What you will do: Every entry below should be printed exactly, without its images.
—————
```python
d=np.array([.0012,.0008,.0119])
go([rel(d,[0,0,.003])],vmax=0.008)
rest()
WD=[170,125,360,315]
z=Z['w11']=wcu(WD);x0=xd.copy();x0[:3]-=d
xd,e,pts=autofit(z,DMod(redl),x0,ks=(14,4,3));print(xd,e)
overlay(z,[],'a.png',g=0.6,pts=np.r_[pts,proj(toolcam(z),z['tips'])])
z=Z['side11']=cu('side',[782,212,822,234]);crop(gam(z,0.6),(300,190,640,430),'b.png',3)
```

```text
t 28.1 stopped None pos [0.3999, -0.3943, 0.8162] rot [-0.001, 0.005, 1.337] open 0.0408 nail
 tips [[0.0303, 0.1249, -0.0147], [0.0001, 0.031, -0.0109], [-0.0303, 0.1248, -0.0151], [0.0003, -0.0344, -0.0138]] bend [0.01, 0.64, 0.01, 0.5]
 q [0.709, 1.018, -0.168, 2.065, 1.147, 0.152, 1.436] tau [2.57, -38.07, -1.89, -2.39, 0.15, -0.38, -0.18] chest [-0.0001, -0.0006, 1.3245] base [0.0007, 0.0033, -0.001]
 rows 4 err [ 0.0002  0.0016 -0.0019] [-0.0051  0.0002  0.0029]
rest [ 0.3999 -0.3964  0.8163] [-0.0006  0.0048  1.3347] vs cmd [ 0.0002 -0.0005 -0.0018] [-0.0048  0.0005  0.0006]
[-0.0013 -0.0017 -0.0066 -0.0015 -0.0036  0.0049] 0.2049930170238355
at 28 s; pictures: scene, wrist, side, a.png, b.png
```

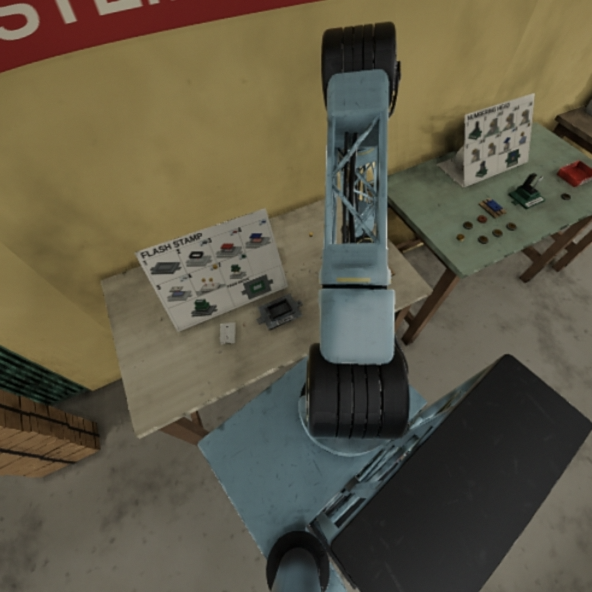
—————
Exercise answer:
```python
d=np.array([.0012,.0008,.0119])
go([rel(d,[0,0,.003])],vmax=0.008)
rest()
WD=[170,125,360,315]
z=Z['w11']=wcu(WD);x0=xd.copy();x0[:3]-=d
xd,e,pts=autofit(z,DMod(redl),x0,ks=(14,4,3));print(xd,e)
overlay(z,[],'a.png',g=0.6,pts=np.r_[pts,proj(toolcam(z),z['tips'])])
z=Z['side11']=cu('side',[782,212,822,234]);crop(gam(z,0.6),(300,190,640,430),'b.png',3)
```

```text
t 28.1 stopped None pos [0.3999, -0.3943, 0.8162] rot [-0.001, 0.005, 1.337] open 0.0408 nail
 tips [[0.0303, 0.1249, -0.0147], [0.0001, 0.031, -0.0109], [-0.0303, 0.1248, -0.0151], [0.0003, -0.0344, -0.0138]] bend [0.01, 0.64, 0.01, 0.5]
 q [0.709, 1.018, -0.168, 2.065, 1.147, 0.152, 1.436] tau [2.57, -38.07, -1.89, -2.39, 0.15, -0.38, -0.18] chest [-0.0001, -0.0006, 1.3245] base [0.0007, 0.0033, -0.001]
 rows 4 err [ 0.0002  0.0016 -0.0019] [-0.0051  0.0002  0.0029]
rest [ 0.3999 -0.3964  0.8163] [-0.0006  0.0048  1.3347] vs cmd [ 0.0002 -0.0005 -0.0018] [-0.0048  0.0005  0.0006]
[-0.0013 -0.0017 -0.0066 -0.0015 -0.0036  0.0049] 0.2049930170238355
at 28 s; pictures: scene, wrist, side, a.png, b.png
```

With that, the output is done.